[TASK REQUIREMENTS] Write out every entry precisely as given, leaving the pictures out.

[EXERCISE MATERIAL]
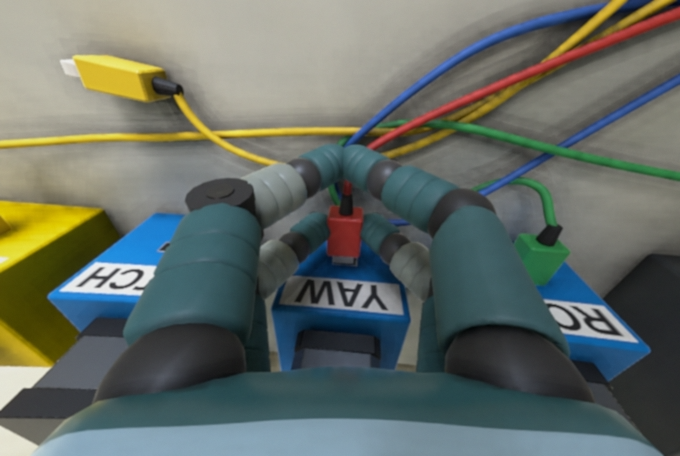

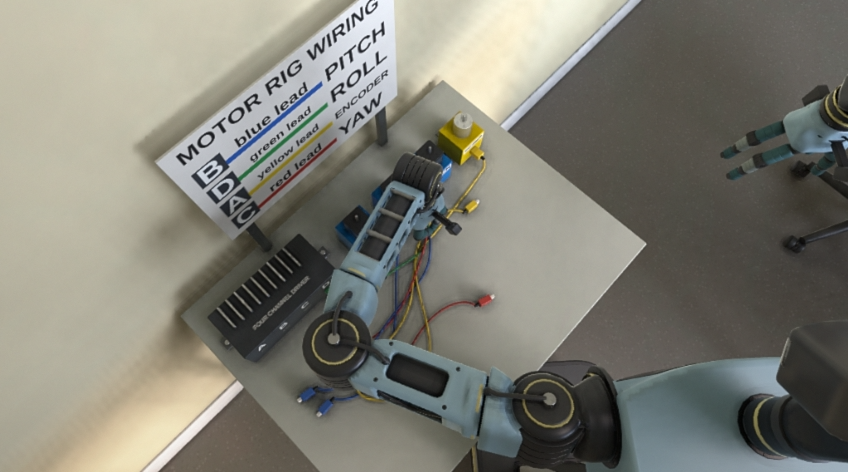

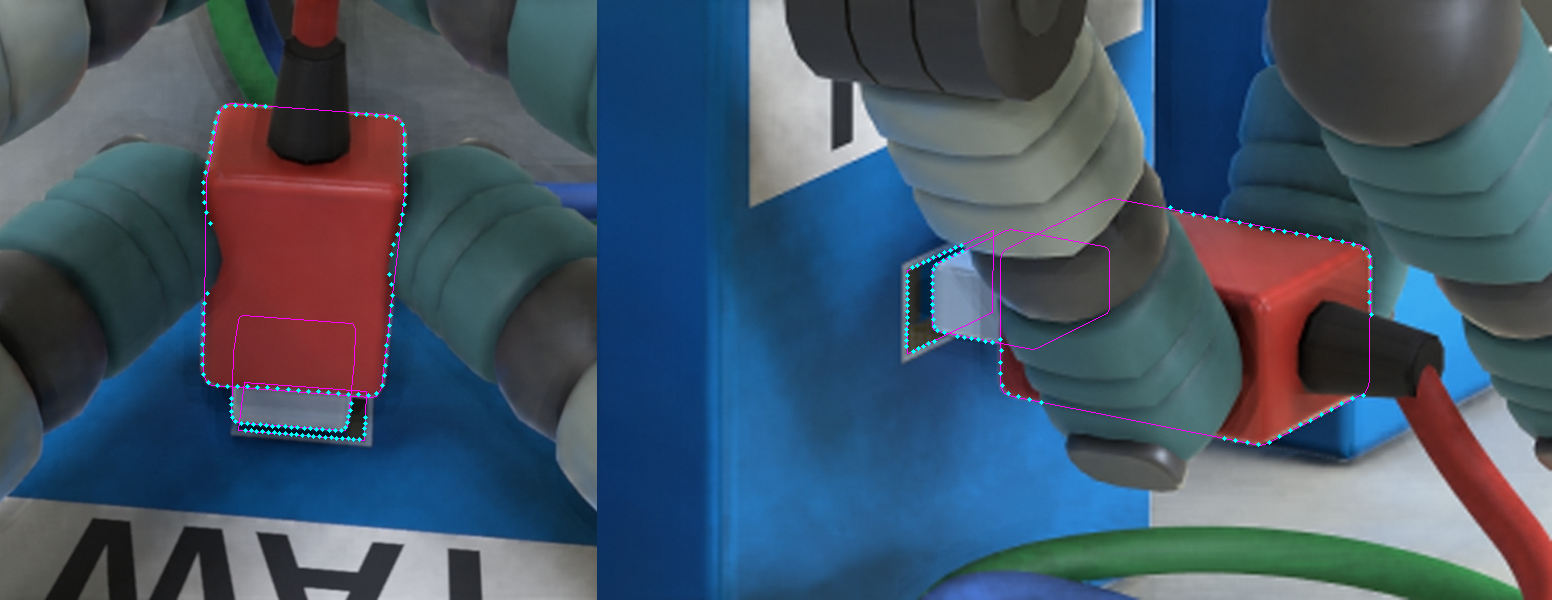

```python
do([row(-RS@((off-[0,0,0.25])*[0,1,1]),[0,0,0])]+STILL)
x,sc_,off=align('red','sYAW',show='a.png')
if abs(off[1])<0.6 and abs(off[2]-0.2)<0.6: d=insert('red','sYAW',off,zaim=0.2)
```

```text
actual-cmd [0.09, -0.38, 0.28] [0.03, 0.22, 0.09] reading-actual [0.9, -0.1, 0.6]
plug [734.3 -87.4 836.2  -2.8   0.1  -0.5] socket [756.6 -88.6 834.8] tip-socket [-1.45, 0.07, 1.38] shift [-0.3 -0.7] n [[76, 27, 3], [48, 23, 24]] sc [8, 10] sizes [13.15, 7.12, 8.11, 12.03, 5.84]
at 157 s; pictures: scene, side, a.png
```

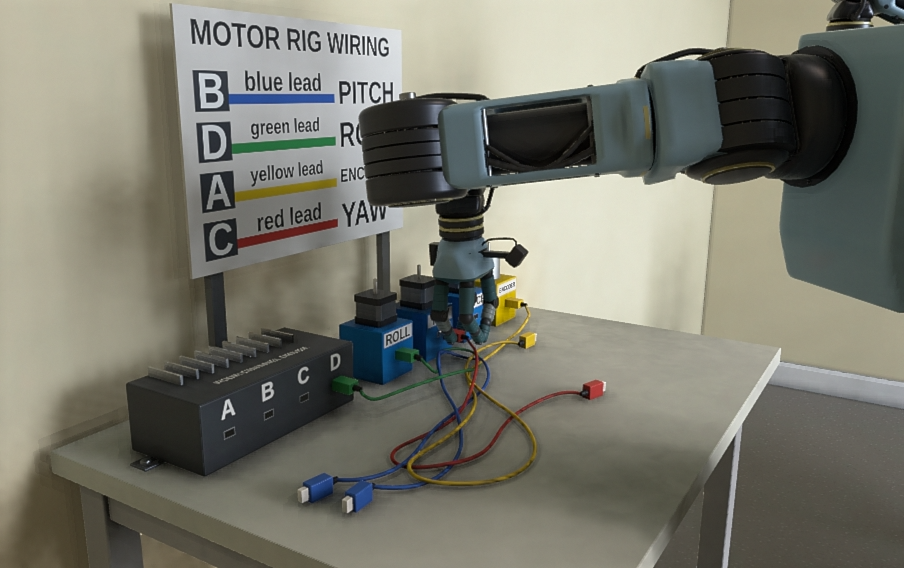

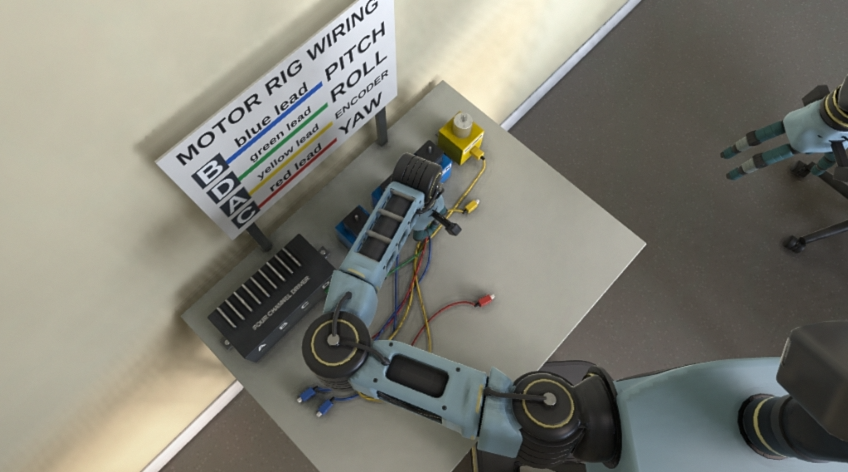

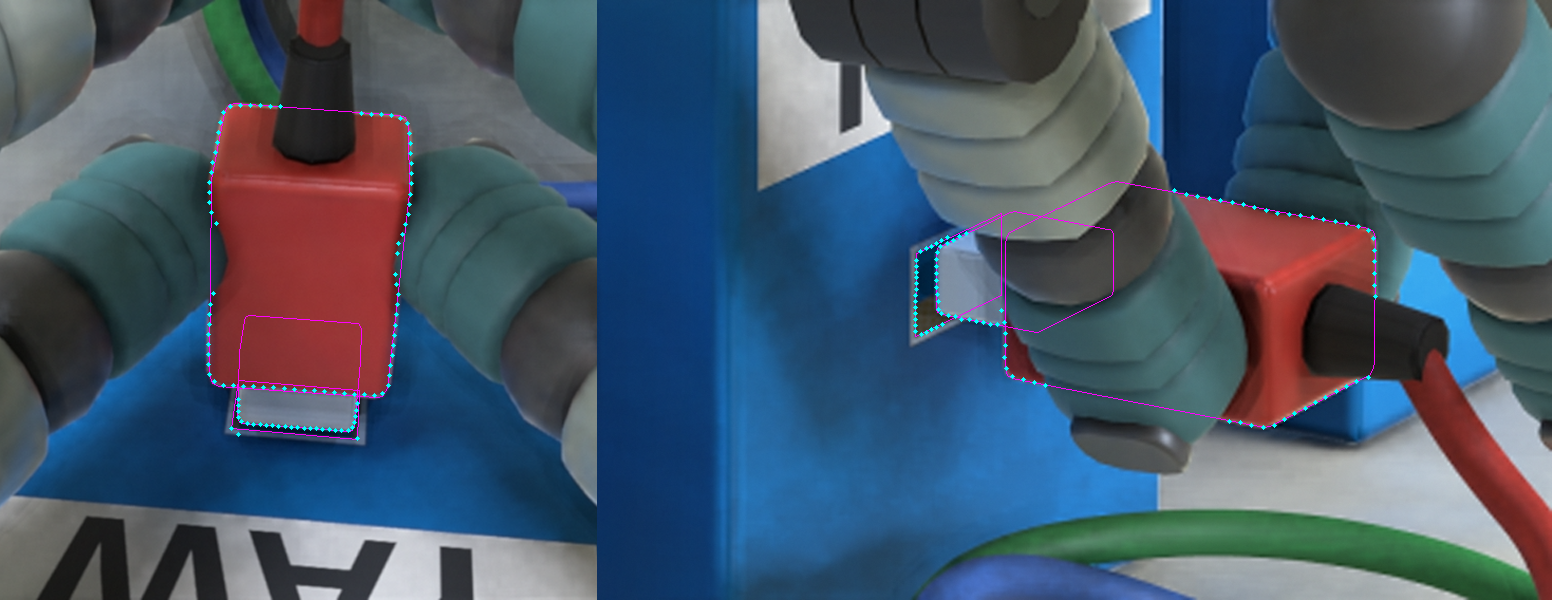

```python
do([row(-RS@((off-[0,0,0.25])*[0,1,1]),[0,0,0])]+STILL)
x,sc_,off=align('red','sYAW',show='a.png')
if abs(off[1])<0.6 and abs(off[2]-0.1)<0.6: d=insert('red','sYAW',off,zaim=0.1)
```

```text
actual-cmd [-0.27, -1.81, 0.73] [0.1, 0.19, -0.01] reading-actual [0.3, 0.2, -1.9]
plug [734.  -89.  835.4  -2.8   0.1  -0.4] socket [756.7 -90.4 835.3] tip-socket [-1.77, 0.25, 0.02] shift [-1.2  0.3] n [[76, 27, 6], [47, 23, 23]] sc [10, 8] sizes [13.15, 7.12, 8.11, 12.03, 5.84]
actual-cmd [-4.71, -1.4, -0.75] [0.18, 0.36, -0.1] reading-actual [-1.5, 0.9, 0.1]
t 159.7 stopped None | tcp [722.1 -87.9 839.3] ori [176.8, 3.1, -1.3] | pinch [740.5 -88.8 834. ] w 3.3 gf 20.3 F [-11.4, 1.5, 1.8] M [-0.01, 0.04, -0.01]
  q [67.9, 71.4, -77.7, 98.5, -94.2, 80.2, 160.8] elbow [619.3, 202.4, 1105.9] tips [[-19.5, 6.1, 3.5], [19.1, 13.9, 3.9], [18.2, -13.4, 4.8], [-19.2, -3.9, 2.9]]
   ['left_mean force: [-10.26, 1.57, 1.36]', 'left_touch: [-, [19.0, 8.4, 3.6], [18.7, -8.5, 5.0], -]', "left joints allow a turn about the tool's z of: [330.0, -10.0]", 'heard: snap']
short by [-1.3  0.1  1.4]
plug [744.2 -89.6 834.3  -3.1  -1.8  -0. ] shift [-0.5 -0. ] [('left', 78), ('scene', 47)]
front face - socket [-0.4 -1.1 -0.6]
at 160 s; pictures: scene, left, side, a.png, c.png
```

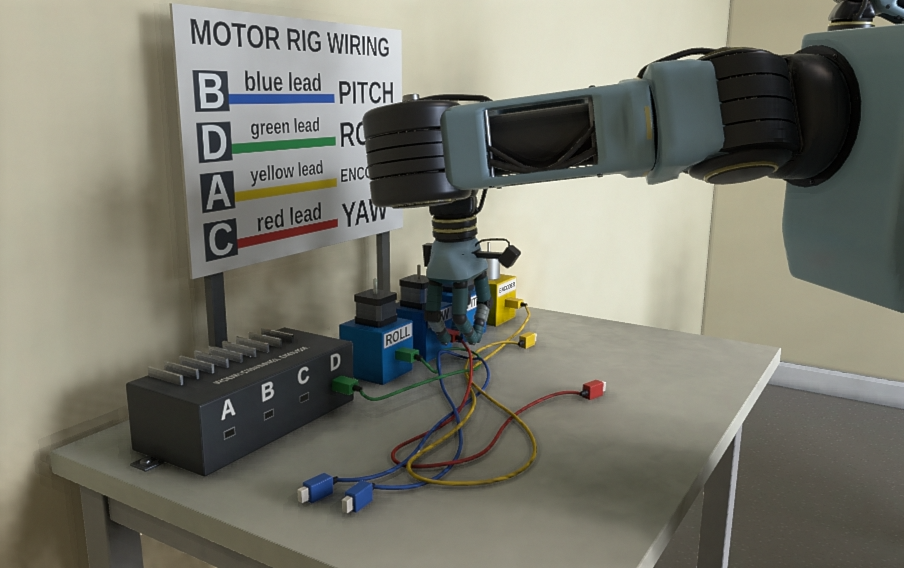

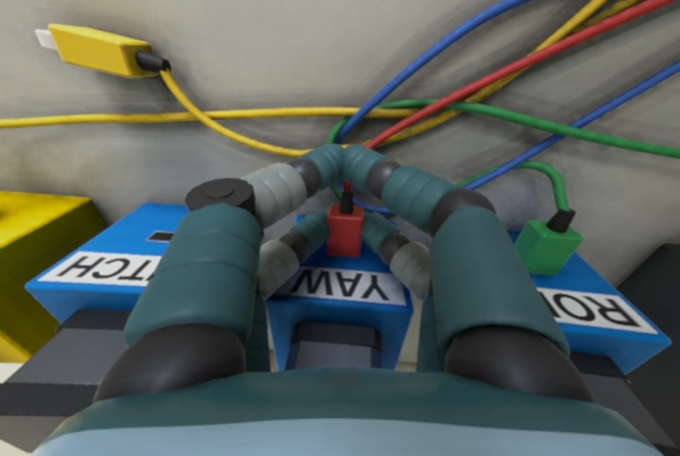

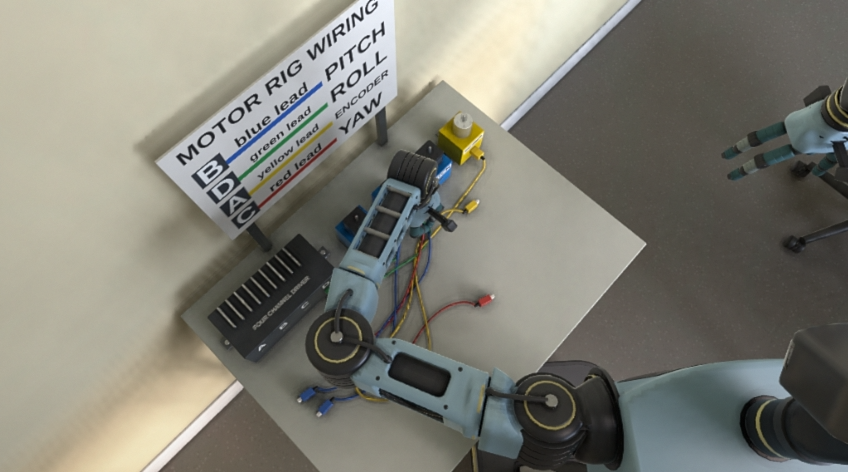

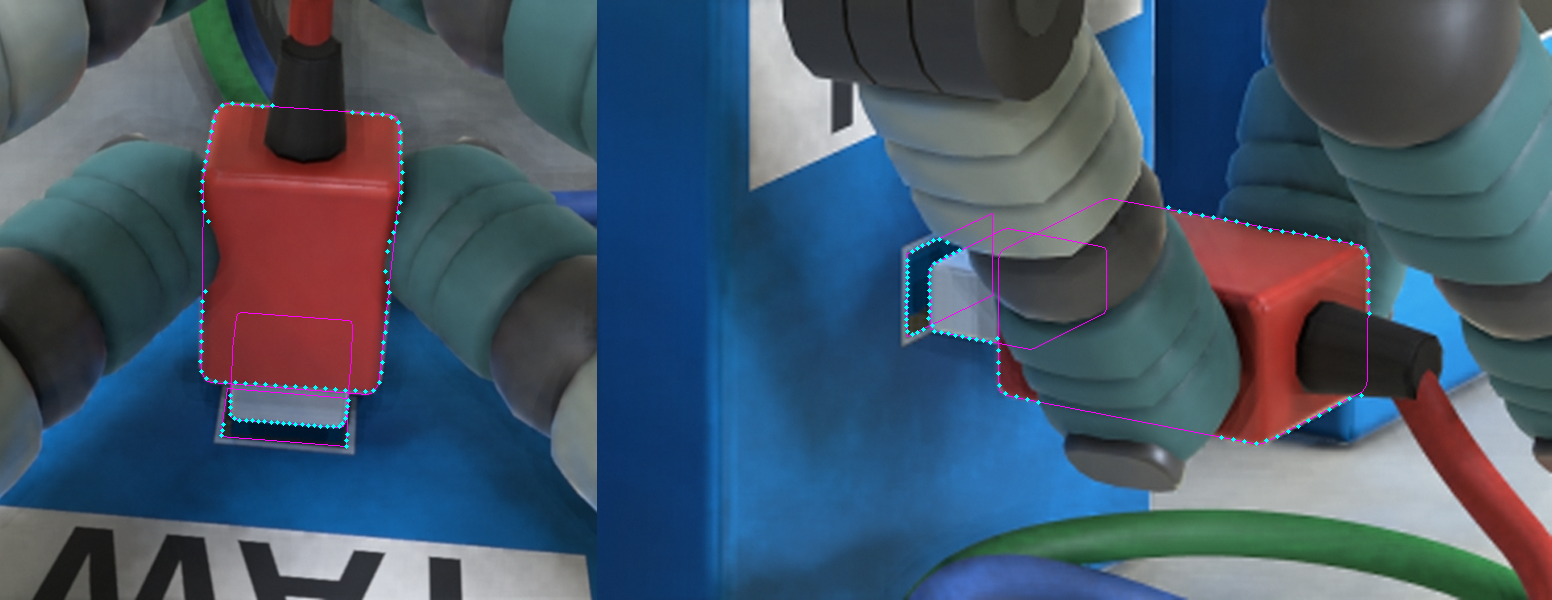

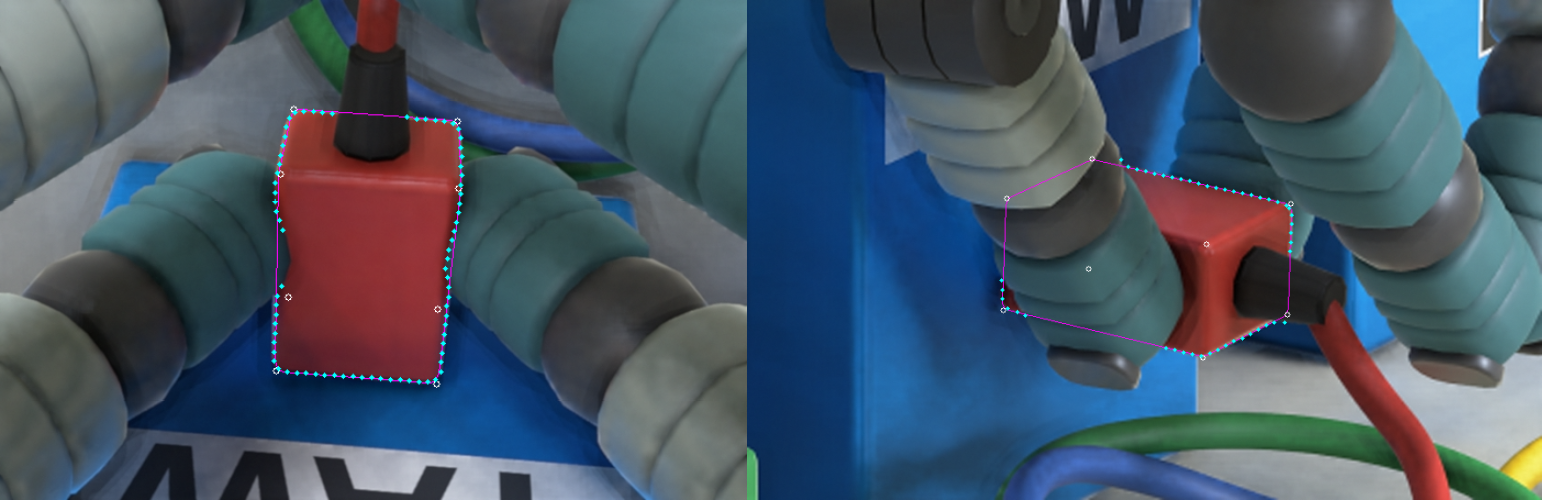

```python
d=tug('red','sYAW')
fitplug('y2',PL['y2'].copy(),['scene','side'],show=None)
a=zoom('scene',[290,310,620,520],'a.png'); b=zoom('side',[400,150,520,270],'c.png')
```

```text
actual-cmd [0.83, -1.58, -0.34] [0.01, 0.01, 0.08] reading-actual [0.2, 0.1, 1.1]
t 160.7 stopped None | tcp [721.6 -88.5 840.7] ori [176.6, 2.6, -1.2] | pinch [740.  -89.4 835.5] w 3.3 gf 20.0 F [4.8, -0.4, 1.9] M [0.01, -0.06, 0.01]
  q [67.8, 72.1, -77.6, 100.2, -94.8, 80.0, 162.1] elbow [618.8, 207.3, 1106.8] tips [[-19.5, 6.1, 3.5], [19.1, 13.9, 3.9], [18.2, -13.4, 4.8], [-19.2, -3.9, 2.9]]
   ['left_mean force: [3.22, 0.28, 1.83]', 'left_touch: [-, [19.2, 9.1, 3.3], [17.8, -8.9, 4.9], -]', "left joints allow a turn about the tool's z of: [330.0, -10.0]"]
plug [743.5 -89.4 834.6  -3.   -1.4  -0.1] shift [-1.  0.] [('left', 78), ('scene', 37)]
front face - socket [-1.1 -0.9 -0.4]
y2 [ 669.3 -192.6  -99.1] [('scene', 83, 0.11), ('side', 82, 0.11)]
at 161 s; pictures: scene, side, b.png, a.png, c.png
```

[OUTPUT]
```python
do([row(-RS@((off-[0,0,0.25])*[0,1,1]),[0,0,0])]+STILL)
x,sc_,off=align('red','sYAW',show='a.png')
if abs(off[1])<0.6 and abs(off[2]-0.2)<0.6: d=insert('red','sYAW',off,zaim=0.2)
```

```text
actual-cmd [0.09, -0.38, 0.28] [0.03, 0.22, 0.09] reading-actual [0.9, -0.1, 0.6]
plug [734.3 -87.4 836.2  -2.8   0.1  -0.5] socket [756.6 -88.6 834.8] tip-socket [-1.45, 0.07, 1.38] shift [-0.3 -0.7] n [[76, 27, 3], [48, 23, 24]] sc [8, 10] sizes [13.15, 7.12, 8.11, 12.03, 5.84]
at 157 s; pictures: scene, side, a.png
```




```python
do([row(-RS@((off-[0,0,0.25])*[0,1,1]),[0,0,0])]+STILL)
x,sc_,off=align('red','sYAW',show='a.png')
if abs(off[1])<0.6 and abs(off[2]-0.1)<0.6: d=insert('red','sYAW',off,zaim=0.1)
```

```text
actual-cmd [-0.27, -1.81, 0.73] [0.1, 0.19, -0.01] reading-actual [0.3, 0.2, -1.9]
plug [734.  -89.  835.4  -2.8   0.1  -0.4] socket [756.7 -90.4 835.3] tip-socket [-1.77, 0.25, 0.02] shift [-1.2  0.3] n [[76, 27, 6], [47, 23, 23]] sc [10, 8] sizes [13.15, 7.12, 8.11, 12.03, 5.84]
actual-cmd [-4.71, -1.4, -0.75] [0.18, 0.36, -0.1] reading-actual [-1.5, 0.9, 0.1]
t 159.7 stopped None | tcp [722.1 -87.9 839.3] ori [176.8, 3.1, -1.3] | pinch [740.5 -88.8 834. ] w 3.3 gf 20.3 F [-11.4, 1.5, 1.8] M [-0.01, 0.04, -0.01]
  q [67.9, 71.4, -77.7, 98.5, -94.2, 80.2, 160.8] elbow [619.3, 202.4, 1105.9] tips [[-19.5, 6.1, 3.5], [19.1, 13.9, 3.9], [18.2, -13.4, 4.8], [-19.2, -3.9, 2.9]]
   ['left_mean force: [-10.26, 1.57, 1.36]', 'left_touch: [-, [19.0, 8.4, 3.6], [18.7, -8.5, 5.0], -]', "left joints allow a turn about the tool's z of: [330.0, -10.0]", 'heard: snap']
short by [-1.3  0.1  1.4]
plug [744.2 -89.6 834.3  -3.1  -1.8  -0. ] shift [-0.5 -0. ] [('left', 78), ('scene', 47)]
front face - socket [-0.4 -1.1 -0.6]
at 160 s; pictures: scene, left, side, a.png, c.png
```






```python
d=tug('red','sYAW')
fitplug('y2',PL['y2'].copy(),['scene','side'],show=None)
a=zoom('scene',[290,310,620,520],'a.png'); b=zoom('side',[400,150,520,270],'c.png')
```

```text
actual-cmd [0.83, -1.58, -0.34] [0.01, 0.01, 0.08] reading-actual [0.2, 0.1, 1.1]
t 160.7 stopped None | tcp [721.6 -88.5 840.7] ori [176.6, 2.6, -1.2] | pinch [740.  -89.4 835.5] w 3.3 gf 20.0 F [4.8, -0.4, 1.9] M [0.01, -0.06, 0.01]
  q [67.8, 72.1, -77.6, 100.2, -94.8, 80.0, 162.1] elbow [618.8, 207.3, 1106.8] tips [[-19.5, 6.1, 3.5], [19.1, 13.9, 3.9], [18.2, -13.4, 4.8], [-19.2, -3.9, 2.9]]
   ['left_mean force: [3.22, 0.28, 1.83]', 'left_touch: [-, [19.2, 9.1, 3.3], [17.8, -8.9, 4.9], -]', "left joints allow a turn about the tool's z of: [330.0, -10.0]"]
plug [743.5 -89.4 834.6  -3.   -1.4  -0.1] shift [-1.  0.] [('left', 78), ('scene', 37)]
front face - socket [-1.1 -0.9 -0.4]
y2 [ 669.3 -192.6  -99.1] [('scene', 83, 0.11), ('side', 82, 0.11)]
at 161 s; pictures: scene, side, b.png, a.png, c.png
```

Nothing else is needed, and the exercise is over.